Selain itu, menurut penelitian yang dilakukan perusahaan jasa keuangan LendingClub, generasi milenial adalah generasi yang paling mungkin hidup dari gaji ke gaji, karena “generasi sandwich” ini perlu menghidupi orang tua yang menua dan anak-anak mereka sendiri.


Beda Pewaris Dibandingkan yang Membangun Kekayaan Sendiri

Terlalu Asyik dengan Ponselnya, Membuat Generasi Milenial Jadi Malas Bergerak. Alhasil, Mereka Dihantui Obesitas (iStockphoto)

Terdapat juga perbedaan antara orang yang memperoleh kekayaan dan orang yang mewarisi kekayaan, sehingga membuat pihak yang mewarisi kekayaan berada pada posisi yang dirugikan dalam hal mengelola kekayaan atau mengatasi kerugiannya.

“Orang-orang yang telah memperoleh kekayaannya memiliki locus of control internal yang kuat,” kata Psikoterapis klinis Paul Hokemeyer.

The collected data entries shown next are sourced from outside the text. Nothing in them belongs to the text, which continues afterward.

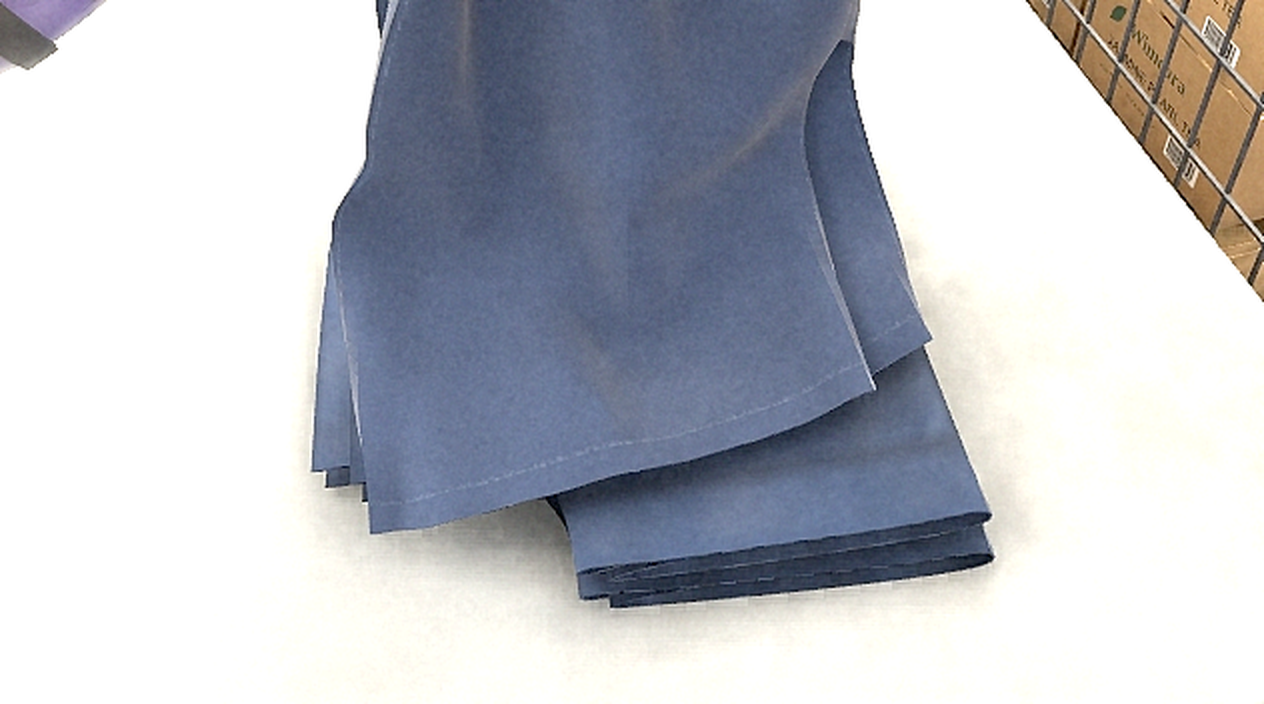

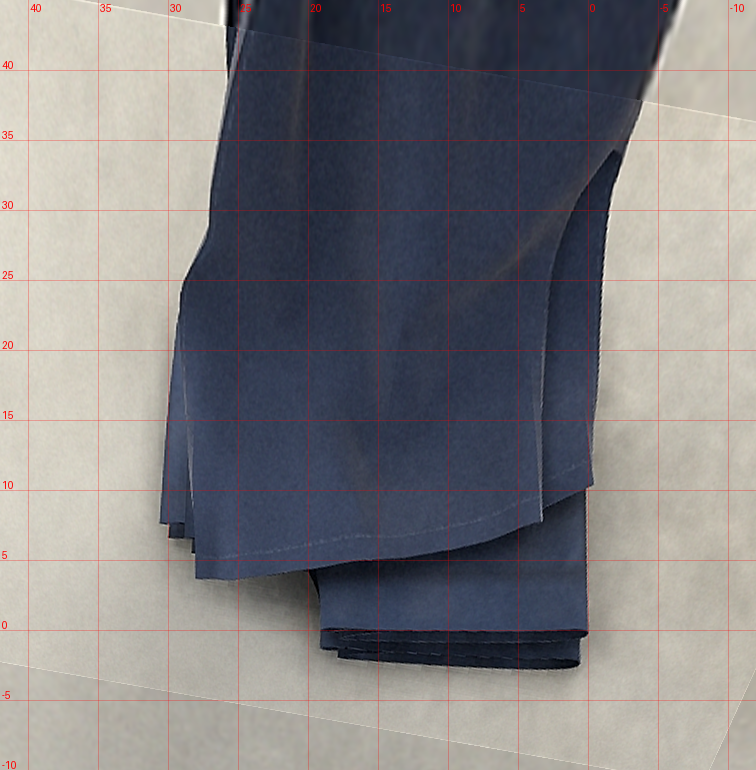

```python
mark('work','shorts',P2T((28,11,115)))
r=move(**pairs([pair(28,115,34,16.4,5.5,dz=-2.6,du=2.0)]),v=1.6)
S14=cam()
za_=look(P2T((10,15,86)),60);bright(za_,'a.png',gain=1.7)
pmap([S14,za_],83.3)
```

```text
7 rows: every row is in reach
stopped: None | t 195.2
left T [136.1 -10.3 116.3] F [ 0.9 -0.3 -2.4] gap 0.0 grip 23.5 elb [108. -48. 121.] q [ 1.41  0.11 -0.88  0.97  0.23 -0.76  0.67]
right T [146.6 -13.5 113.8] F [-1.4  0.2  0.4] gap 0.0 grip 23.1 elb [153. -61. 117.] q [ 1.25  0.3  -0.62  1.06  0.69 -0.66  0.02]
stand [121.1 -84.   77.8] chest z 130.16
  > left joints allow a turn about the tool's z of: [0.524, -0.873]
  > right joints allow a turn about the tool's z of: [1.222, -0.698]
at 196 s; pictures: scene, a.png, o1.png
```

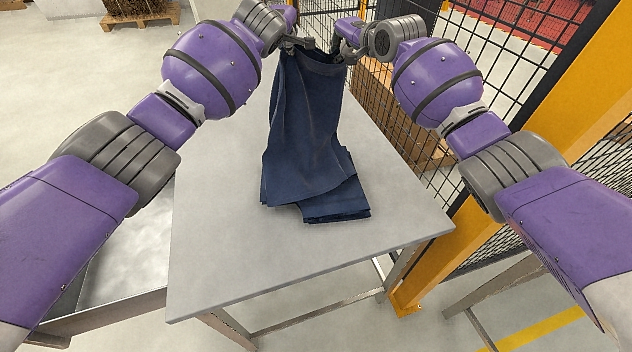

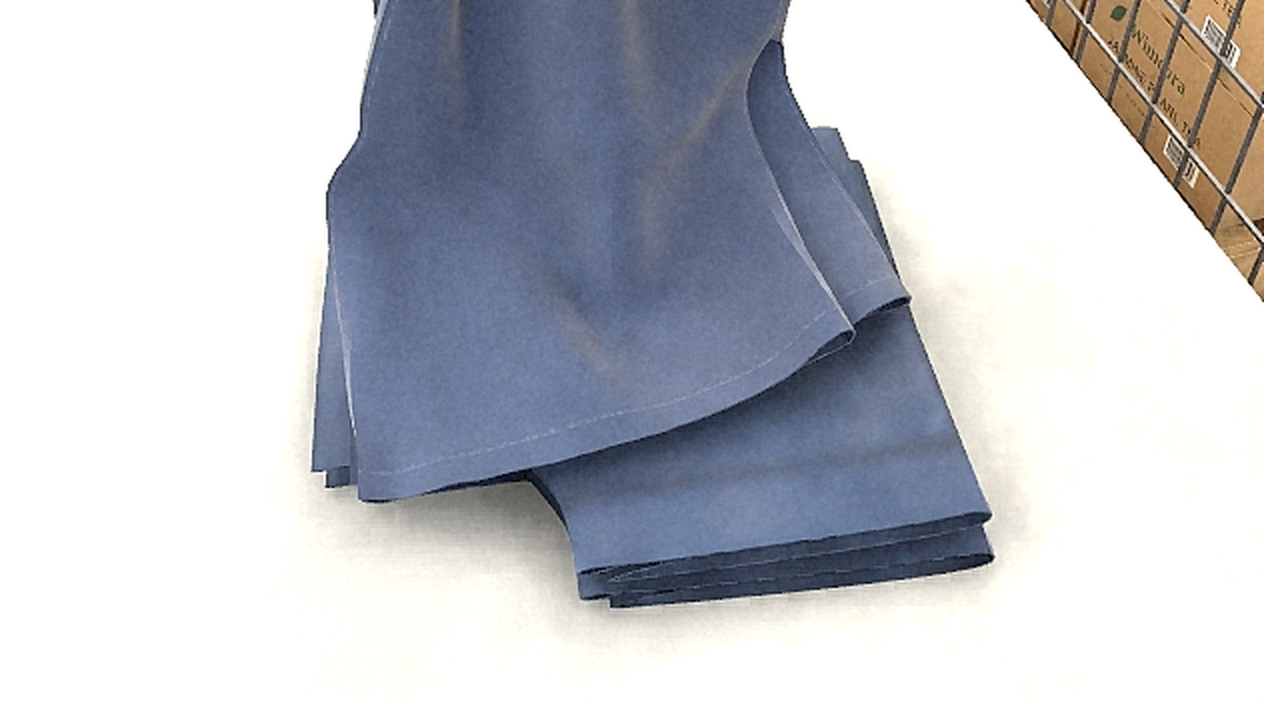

Dia menambahkan bahwa individu yang membangun kekayaan yakin akan kemampuan dan kapasitas untuk memperoleh kekayaan itu lagi jika kehilangan kekayaannya.

Mereka yang mewarisi hartanya akan semakin tidak aman. “Mereka tahu bahwa mereka bisa bertahan hidup di kebun binatang, tapi tidak yakin dengan kemampuan mereka untuk bertahan hidup di hutan,” kata Hokemeyer.

Namun, psikoterapis tersebut mengamati bahwa generasi milenial cenderung lebih bijak mengenai kekuatan yang melekat dalam kekayaan.

Dan lebih memandang uang sebagai pengelola yang “menggunakannya untuk memperbaiki dunia yang mereka rasa merupakan hak istimewa untuk berada di dalamnya.”